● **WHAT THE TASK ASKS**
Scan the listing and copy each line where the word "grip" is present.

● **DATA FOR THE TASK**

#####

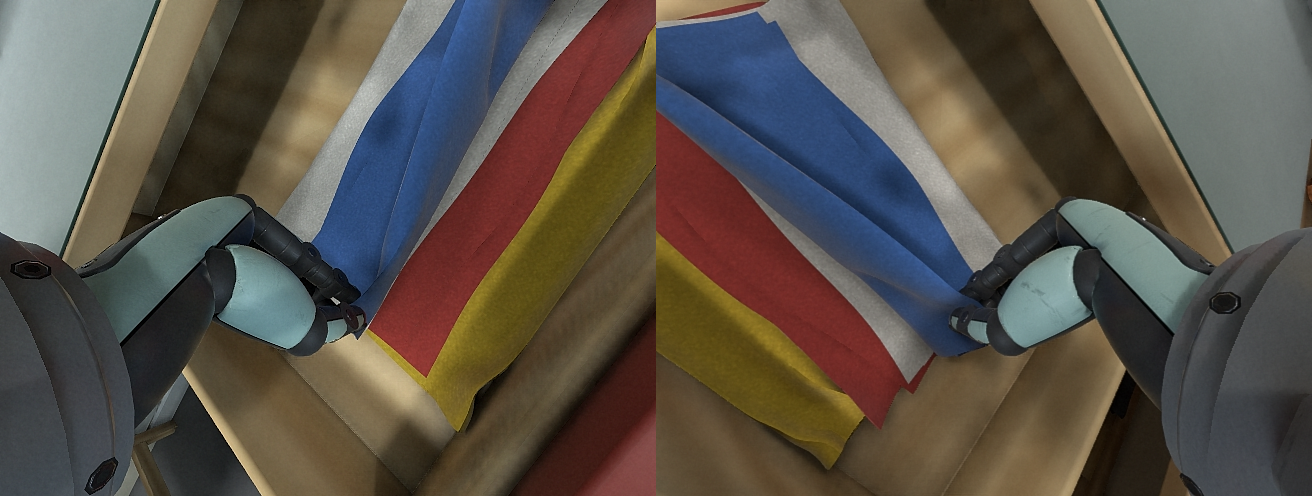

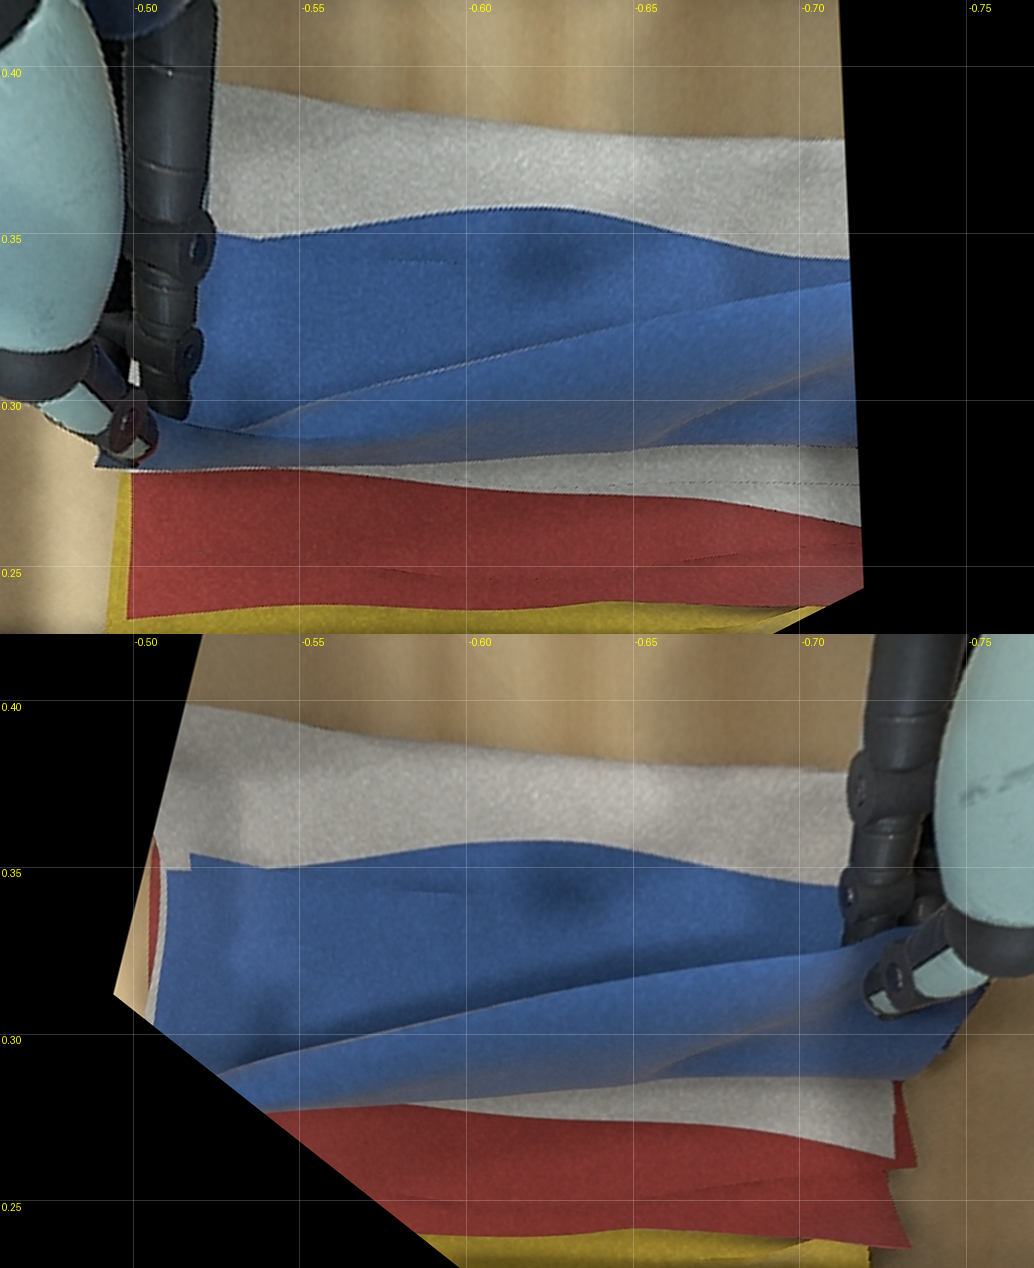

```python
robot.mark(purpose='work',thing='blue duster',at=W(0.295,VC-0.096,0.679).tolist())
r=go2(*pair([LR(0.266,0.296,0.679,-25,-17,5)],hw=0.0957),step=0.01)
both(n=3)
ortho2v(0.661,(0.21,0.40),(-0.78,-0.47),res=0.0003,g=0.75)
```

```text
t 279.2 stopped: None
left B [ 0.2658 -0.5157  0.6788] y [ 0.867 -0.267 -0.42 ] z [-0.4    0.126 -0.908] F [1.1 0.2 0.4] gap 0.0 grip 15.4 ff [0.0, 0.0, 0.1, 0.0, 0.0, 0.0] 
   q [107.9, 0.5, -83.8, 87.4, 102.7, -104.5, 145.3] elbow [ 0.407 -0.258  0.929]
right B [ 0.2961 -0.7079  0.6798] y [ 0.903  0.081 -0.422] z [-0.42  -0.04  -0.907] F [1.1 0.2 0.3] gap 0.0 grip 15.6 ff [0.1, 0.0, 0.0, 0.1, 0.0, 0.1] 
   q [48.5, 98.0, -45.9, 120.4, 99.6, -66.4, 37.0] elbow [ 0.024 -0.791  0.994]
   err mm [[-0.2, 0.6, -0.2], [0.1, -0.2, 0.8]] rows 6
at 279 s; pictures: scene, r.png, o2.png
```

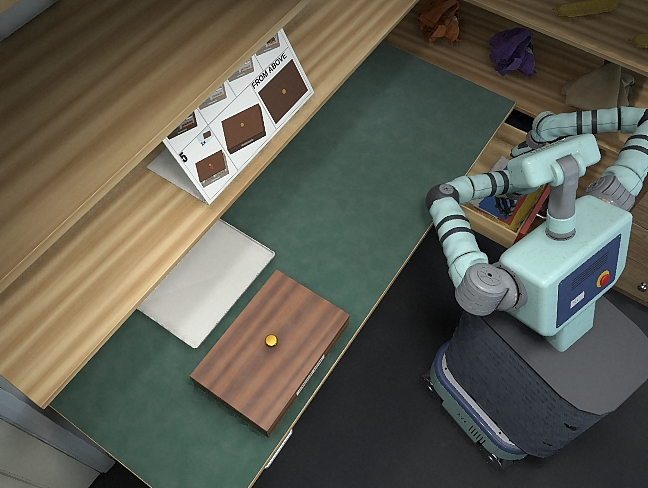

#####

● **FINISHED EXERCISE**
left B [ 0.2658 -0.5157  0.6788] y [ 0.867 -0.267 -0.42 ] z [-0.4    0.126 -0.908] F [1.1 0.2 0.4] gap 0.0 grip 15.4 ff [0.0, 0.0, 0.1, 0.0, 0.0, 0.0] 
right B [ 0.2961 -0.7079  0.6798] y [ 0.903  0.081 -0.422] z [-0.42  -0.04  -0.907] F [1.1 0.2 0.3] gap 0.0 grip 15.6 ff [0.1, 0.0, 0.0, 0.1, 0.0, 0.1] 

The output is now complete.